Может, мне просто хотелось, чтобы ее действительно звали Сильвия. В жизни не было у меня ни одной знакомой с таким именем. А имя это мне нравится. Вот здорово, если бы она и впрямь оказалась Сильвией. А ведь бывают люди, которые ни за какие выгоды не расстанутся с именем, данным им при рождении, пусть даже это упрямство сулит им неприятности. Имя для них вроде символа, оно необходимо им не меньше, чем сердце или легкие, это как бы связь с душой, иначе пропадет чувство, что ты действительно обитатель этого мира, а не просто пыль на ветру. Если Сильвия такая, она останется Сильвией при любых обстоятельствах.

— Насчет Сильвии Вест будьте спокойны, — сказал Хаггерти, — а вот если всех Сильвий проверить, это вам влетит в круглую сумму.

— Понятно. Сколько именно?

— Сотенная.

— С ума сошли. Да за сотенную вы бы для Питерса нашу мэрию взорвали. Откуда у меня такие деньги?

— Придется где-нибудь найти.

— Ну и черт с вами, — сказал я. — У вас свои игры, у меня свои.

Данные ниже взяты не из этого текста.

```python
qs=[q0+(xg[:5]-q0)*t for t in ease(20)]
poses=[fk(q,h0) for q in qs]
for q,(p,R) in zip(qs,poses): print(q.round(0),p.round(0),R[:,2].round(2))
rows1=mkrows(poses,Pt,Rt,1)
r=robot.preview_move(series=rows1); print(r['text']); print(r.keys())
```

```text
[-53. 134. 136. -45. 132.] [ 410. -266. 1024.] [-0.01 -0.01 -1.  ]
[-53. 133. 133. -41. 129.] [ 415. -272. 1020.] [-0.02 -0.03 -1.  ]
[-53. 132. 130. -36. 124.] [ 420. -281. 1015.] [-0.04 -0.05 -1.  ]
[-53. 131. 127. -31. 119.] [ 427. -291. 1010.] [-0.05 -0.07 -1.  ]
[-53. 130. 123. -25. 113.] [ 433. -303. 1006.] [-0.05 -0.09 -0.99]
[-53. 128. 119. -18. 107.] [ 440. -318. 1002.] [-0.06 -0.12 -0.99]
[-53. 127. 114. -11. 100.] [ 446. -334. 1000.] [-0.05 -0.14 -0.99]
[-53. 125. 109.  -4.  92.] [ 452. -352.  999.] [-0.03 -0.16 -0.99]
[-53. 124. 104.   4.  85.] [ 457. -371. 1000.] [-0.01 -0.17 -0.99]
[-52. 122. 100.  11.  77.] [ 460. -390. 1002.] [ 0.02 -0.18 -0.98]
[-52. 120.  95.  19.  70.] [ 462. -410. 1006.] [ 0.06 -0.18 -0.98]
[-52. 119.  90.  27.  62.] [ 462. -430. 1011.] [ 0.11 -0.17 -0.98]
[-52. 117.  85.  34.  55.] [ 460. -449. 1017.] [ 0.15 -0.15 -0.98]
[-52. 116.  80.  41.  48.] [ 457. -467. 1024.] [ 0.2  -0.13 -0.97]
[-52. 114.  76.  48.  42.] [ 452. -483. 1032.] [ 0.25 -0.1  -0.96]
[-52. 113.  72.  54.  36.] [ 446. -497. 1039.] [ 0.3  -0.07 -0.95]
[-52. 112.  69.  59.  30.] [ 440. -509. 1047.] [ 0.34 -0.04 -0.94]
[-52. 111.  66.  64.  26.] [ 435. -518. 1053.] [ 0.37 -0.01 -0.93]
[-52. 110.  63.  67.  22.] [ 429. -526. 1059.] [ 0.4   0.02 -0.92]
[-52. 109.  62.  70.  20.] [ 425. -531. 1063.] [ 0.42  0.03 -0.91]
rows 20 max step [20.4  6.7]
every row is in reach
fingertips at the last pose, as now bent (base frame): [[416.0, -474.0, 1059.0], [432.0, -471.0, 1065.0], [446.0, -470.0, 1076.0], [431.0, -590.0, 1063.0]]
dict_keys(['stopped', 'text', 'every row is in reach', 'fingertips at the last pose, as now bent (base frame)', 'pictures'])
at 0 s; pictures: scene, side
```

Повернулся и пошел, но Хаггерти меня нагнал, и мы торговались, пока не сошлись на двадцатке. Сведений о Сильвии Вест не оказалось ни в местном досье, ни в Сан-Франциско. Что касается других Сильвий, их было в указанной возрастной категории восемнадцать, и я просидел целый день, изучая фотографии, а также основные данные. Ни у одной из этих Сильвий не было и самого отдаленного сходства с той, что меня интересовала.

Глава VI

Я проснулся в четыре часа утра и больше уж не заснул, кое-как скоротав остаток ночи. Принял душ, побрился, зубы почистил, открыл апельсиновый сок — пакет стоял в морозилке, — покурил, сидя на подоконнике и любуясь городом в слабых лучах, пробивших предрассветную дымку. Когда я пробуждаюсь где-то между пятью и шестью, то всегда испытываю острую жалость к себе, — весь полон печали. Словно смотрю на себя в телескоп, да еще не с той стороны — и вот он, крохотный, жалкий, ничтожный кусочек материи, непонятно зачем и как существующий. Свет широк, вселенная еще шире, а если Алан Маклин включит газ, засунет голову в духовку, дело кончится шестью строчками петита в нашей «Тайме» да двумя-тремя словами сожаления, которыми при случае обменяются с полдюжины людей. Я в такие часы, должно быть, самый одинокий человек на земле, а вот нынешним утром все обстояло по-другому.